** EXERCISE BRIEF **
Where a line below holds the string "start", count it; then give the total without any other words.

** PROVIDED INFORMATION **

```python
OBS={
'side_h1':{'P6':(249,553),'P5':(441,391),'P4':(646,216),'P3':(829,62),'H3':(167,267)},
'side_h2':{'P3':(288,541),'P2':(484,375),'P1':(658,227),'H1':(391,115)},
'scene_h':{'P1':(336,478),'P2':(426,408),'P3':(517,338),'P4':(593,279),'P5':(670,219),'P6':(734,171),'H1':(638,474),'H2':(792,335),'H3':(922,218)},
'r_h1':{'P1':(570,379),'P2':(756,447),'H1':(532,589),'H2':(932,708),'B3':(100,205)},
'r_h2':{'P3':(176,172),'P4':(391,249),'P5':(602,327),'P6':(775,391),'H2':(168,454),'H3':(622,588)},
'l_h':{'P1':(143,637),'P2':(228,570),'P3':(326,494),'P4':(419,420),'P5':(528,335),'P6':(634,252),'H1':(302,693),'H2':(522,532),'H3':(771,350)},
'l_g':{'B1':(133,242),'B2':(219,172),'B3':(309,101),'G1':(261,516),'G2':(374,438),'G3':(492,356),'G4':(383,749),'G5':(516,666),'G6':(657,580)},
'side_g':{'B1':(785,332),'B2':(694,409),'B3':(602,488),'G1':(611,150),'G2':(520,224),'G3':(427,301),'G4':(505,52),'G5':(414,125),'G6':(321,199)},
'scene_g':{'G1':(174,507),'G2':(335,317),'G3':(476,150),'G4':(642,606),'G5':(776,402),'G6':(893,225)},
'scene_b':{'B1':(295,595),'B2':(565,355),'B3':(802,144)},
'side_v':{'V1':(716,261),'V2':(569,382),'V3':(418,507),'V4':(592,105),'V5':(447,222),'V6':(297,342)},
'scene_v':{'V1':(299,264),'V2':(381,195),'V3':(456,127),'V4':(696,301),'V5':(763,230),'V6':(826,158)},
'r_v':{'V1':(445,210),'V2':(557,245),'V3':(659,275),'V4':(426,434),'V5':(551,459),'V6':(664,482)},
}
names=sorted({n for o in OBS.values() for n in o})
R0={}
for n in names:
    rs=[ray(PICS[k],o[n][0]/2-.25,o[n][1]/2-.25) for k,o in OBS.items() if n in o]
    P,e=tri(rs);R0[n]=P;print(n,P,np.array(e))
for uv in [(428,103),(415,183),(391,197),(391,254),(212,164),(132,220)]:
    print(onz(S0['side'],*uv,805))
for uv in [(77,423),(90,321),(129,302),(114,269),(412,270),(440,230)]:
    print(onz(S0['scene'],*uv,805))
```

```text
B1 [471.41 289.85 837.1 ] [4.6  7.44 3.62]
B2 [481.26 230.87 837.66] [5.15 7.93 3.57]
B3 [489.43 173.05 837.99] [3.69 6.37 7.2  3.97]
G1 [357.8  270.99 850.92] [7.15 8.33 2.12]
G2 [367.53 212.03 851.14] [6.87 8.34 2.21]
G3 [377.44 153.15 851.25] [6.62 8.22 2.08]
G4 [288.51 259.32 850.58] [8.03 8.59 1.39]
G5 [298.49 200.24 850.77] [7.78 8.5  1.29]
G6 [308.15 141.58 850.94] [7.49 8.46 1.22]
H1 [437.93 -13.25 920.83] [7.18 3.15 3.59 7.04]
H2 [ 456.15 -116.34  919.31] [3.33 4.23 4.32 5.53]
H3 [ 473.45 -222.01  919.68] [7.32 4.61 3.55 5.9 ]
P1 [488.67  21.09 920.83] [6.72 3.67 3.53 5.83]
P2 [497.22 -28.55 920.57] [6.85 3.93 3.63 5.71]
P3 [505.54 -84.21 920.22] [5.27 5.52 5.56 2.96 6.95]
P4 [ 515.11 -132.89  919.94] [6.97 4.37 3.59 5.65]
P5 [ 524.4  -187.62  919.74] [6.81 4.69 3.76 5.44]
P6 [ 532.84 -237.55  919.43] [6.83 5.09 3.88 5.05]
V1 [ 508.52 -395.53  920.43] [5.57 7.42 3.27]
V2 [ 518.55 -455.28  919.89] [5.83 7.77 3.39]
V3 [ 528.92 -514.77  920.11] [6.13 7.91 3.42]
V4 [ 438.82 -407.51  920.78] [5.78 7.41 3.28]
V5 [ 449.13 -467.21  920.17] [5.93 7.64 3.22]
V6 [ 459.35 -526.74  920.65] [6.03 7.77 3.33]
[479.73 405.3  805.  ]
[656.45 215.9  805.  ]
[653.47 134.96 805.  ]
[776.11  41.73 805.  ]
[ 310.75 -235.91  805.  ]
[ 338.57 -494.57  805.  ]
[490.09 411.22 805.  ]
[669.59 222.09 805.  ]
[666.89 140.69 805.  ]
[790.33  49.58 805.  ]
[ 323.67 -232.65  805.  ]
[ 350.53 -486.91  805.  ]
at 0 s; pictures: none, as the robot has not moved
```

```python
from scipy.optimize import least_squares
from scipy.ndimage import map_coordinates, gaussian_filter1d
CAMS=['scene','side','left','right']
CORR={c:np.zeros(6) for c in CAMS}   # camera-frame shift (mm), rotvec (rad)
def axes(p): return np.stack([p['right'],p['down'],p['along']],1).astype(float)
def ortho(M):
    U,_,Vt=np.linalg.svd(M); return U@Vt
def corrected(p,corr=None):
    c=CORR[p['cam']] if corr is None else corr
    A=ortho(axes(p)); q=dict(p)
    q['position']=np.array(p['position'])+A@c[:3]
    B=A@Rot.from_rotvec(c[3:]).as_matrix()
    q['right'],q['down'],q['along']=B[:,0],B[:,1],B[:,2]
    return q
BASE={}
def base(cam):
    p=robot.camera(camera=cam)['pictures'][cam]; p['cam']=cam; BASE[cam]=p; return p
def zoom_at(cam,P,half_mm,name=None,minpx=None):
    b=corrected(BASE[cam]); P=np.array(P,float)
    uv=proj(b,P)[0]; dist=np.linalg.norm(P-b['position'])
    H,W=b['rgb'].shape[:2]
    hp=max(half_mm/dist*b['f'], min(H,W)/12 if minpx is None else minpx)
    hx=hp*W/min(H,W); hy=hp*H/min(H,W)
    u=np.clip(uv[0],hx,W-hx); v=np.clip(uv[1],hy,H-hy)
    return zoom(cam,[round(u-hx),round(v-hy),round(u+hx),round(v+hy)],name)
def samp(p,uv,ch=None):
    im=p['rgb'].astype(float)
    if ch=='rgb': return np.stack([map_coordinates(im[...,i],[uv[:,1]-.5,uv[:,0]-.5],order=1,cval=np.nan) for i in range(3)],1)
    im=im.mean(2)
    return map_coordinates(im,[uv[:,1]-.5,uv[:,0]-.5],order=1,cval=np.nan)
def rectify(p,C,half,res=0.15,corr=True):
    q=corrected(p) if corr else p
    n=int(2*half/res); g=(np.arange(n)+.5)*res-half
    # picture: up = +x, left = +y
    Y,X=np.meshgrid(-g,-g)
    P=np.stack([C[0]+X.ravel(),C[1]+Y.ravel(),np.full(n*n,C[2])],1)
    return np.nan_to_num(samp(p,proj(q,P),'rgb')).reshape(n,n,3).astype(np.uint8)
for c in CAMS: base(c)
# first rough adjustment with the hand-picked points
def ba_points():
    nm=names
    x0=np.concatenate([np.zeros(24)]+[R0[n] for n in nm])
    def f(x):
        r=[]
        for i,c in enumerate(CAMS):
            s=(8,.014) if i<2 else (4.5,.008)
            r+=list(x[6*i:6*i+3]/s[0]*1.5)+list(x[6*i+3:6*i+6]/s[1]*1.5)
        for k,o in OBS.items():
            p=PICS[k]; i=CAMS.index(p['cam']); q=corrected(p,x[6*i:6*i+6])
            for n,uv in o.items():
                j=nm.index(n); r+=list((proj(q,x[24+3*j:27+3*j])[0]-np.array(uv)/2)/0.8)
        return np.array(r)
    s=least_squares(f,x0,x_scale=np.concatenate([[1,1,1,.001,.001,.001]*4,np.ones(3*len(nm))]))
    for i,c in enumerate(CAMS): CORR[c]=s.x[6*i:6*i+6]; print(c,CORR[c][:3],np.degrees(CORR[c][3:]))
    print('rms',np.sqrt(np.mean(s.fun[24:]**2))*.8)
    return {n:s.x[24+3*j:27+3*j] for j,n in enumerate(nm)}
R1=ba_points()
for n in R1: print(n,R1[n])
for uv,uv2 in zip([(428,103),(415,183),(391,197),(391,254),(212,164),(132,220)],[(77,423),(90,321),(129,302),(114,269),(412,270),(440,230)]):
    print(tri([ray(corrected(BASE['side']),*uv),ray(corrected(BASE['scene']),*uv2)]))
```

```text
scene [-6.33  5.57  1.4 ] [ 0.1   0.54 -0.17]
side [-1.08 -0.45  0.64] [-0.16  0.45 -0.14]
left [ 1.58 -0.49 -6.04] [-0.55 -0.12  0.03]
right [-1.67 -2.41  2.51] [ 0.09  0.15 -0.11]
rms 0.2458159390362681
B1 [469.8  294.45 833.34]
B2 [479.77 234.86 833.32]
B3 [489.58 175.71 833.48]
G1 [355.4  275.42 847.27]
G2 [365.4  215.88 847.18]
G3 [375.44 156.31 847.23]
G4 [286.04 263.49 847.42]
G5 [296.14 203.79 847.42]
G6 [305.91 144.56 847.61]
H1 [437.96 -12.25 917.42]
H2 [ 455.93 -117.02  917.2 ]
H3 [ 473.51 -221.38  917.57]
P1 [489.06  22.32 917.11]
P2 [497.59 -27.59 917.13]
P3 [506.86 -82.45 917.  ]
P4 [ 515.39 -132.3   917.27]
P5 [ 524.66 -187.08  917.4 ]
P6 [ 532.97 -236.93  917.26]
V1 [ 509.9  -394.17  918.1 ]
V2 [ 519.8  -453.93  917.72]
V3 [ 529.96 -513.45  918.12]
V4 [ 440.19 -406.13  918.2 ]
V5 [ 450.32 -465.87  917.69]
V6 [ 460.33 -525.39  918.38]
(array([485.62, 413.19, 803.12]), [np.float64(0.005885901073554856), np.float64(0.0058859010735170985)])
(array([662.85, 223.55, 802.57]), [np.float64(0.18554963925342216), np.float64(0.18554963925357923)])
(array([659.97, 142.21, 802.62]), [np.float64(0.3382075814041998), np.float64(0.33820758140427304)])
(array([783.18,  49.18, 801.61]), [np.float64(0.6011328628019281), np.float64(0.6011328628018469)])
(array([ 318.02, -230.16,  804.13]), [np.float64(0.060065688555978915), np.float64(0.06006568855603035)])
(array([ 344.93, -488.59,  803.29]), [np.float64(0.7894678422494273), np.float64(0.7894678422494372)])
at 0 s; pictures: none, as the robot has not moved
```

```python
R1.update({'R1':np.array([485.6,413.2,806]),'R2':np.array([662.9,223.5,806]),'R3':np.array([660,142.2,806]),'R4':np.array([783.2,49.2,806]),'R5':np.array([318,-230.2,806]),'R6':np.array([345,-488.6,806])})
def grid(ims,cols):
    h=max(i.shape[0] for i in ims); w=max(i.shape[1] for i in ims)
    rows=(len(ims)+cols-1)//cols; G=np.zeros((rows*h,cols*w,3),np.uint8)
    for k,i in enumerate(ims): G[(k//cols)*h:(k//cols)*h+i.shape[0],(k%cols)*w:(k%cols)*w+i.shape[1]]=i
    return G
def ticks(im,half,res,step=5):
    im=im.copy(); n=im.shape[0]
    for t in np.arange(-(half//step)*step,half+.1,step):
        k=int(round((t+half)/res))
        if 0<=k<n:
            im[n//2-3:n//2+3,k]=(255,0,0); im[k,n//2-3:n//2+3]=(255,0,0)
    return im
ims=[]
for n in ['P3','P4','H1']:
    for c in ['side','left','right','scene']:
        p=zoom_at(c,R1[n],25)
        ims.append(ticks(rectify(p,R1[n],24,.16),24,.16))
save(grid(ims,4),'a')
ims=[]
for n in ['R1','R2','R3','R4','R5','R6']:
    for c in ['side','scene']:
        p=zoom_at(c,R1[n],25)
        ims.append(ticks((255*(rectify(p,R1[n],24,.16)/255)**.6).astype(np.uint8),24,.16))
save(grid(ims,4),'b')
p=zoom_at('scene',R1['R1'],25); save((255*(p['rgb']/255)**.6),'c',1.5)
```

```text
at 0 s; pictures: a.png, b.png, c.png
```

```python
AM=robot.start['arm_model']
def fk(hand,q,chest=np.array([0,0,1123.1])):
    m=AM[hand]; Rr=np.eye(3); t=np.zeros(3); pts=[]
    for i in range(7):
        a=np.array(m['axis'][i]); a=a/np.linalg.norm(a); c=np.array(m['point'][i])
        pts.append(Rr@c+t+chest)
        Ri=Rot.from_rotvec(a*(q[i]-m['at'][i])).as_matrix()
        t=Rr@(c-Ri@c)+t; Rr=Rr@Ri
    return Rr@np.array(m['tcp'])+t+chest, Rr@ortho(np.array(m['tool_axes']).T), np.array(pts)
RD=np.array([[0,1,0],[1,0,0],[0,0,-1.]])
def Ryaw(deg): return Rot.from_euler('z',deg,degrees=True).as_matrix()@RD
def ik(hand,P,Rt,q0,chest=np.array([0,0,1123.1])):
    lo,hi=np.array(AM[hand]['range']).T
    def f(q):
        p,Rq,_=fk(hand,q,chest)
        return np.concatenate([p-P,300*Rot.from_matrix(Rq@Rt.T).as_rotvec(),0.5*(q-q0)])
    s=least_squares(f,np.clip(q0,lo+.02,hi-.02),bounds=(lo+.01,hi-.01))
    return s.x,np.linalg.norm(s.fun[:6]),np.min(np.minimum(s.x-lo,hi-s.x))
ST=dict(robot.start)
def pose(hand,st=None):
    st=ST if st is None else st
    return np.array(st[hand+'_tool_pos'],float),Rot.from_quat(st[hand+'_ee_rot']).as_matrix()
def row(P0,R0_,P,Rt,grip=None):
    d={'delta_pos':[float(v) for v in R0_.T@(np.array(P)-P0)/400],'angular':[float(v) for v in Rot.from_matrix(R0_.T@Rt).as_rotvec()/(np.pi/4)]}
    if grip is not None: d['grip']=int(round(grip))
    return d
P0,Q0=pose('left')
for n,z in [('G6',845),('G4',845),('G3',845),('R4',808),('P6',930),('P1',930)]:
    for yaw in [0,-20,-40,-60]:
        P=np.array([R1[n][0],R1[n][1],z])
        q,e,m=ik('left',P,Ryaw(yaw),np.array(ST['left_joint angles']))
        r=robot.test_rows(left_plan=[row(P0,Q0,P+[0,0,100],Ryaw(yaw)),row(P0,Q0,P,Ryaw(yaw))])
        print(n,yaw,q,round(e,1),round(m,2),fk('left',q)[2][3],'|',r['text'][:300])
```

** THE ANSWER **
2